On impulse she said, ‘I am sorry. I did not mean to suggest the idea is entirely without merit. There might well be advantages to sharing premises.’
She smiled a little. ‘I should miss my draughty, smelly railway arch, but it might be nice to have a proper roof over our heads. Will you let me think about it?’
His face lit up again. ‘Of course,’ he said smiling, and he bowed. ‘I shall detain you no longer, Mrs Turneur. Good day to you. Good day, children.’
She stood and watched him walk away, unaware that her lips were parted a little. Behind her, Mary said, ‘Long Ben won’t win.’
‘How do you know?’
‘I hear things about him on the street. He’s tough, but the Captain is tougher, and he has more men. Long Ben won’t last much longer.’
Mary paused, watching Mr Ringrose disappear behind the carpet factory. ‘Do you like him?’ she asked.
‘Like? Like whom?’ Grace asked.
‘Him.’ Mary pointed. ‘You like him, don’t you?’
‘He is a good man,’ said Grace. ‘I like and respect him as a teacher.’
She was blushing again as she said it, and she knew she was lying. Unconsciously, she had tried to bury her feelings, but they had refused to stay down and now they were bursting and boiling to the surface. She was attracted to him. How long this had been happening, she could not say, but although she could deny this to Mary there was no longer any denying it to herself.
It is a foolish infatuation, she told herself as they walked home, and I must get rid of it. I am not a silly girl anymore. I am a married woman, a mother with children. I shall put him out of my thoughts entirely.

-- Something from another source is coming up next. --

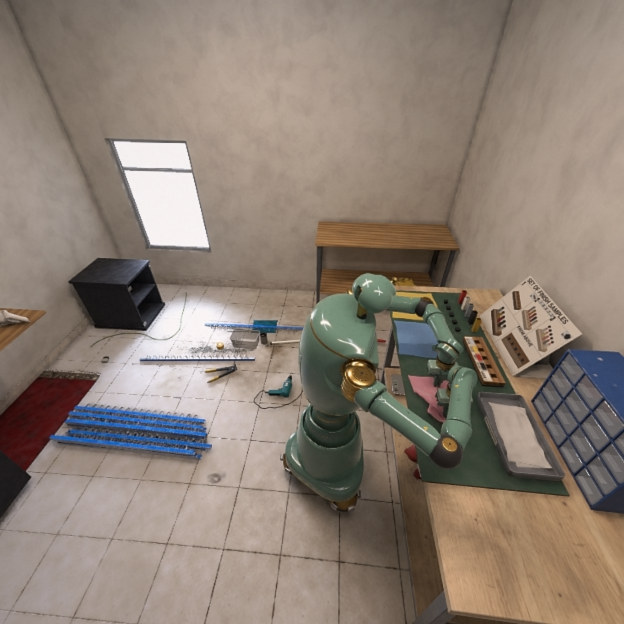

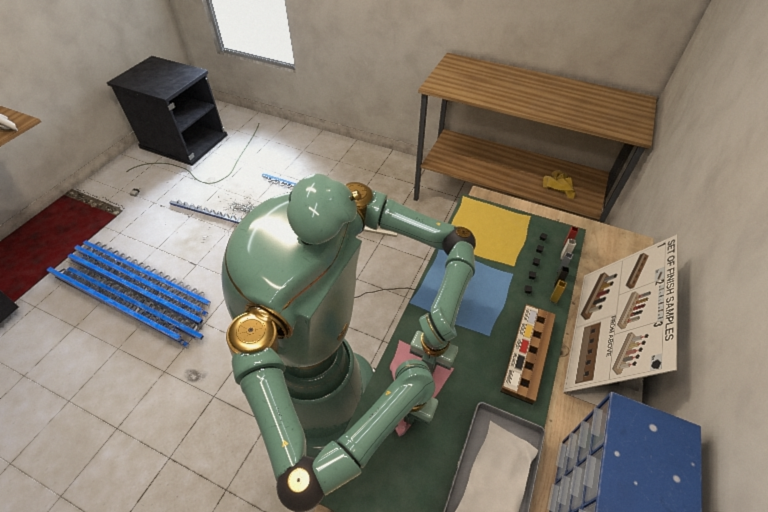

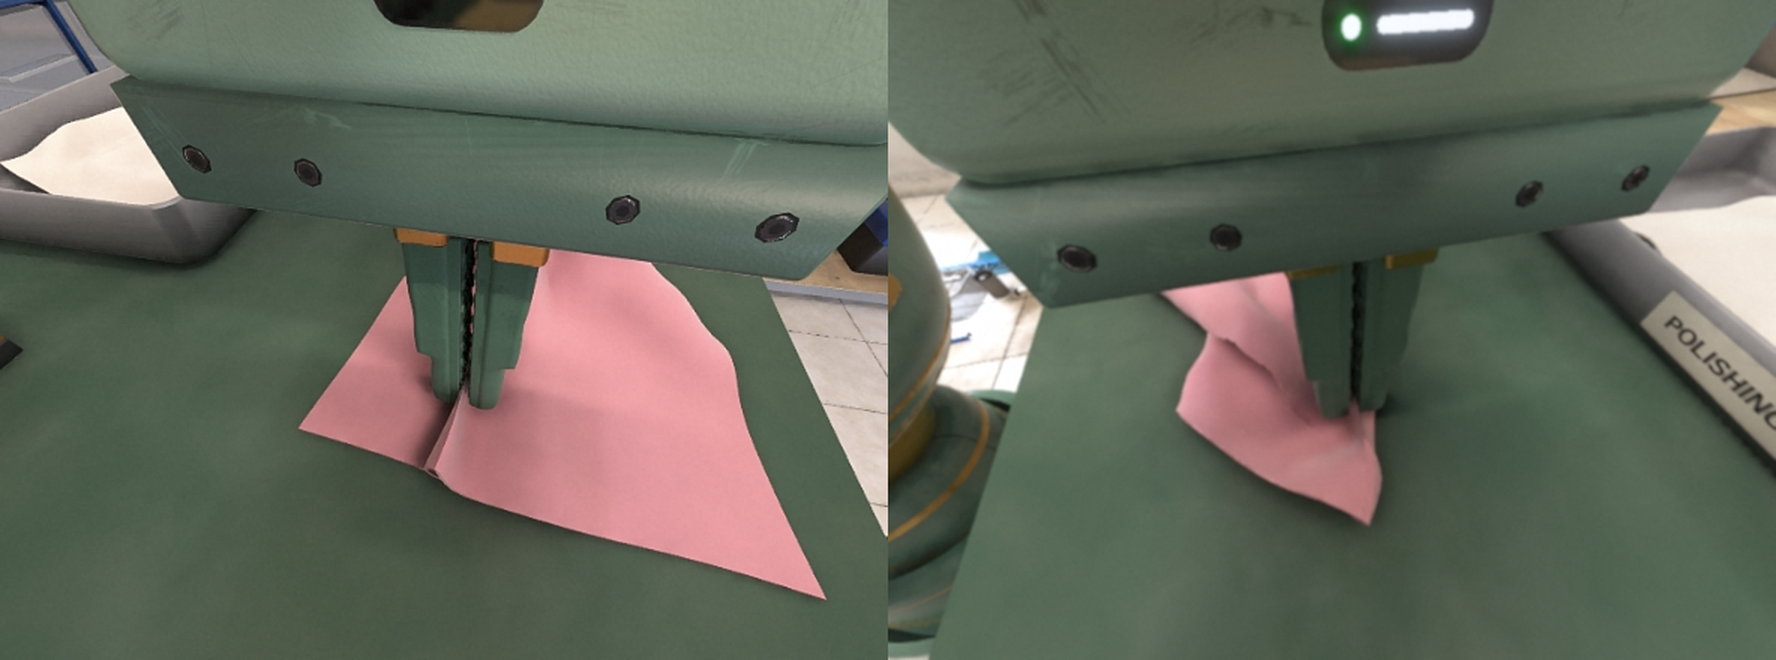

And I shall not see him again. The idea of our schools joining forces is impossible. I need to be away from him, as far away as possible. Out of sight, out of mind. If I do not see him or speak to him, then I shall cure this disorder of my mind and get back to my real life.
At home she prepared the midday meal absently, her mind on other things. She barely spoke to George or the children while they ate. After George returned to work, coughing in the dust and wind outside, she nursed Edith and put her down, and then sent Daisy and Harry and Joe for their afternoon nap. Albert sat reading in the parlour room next to the baby’s cot while Mary, in one of her restless moods, prowled around the house. Upstairs, Grace gathered laundry and brought it down to the kitchen, put a cauldron of water to heat on the stove, and then began sorting the clothes for washing.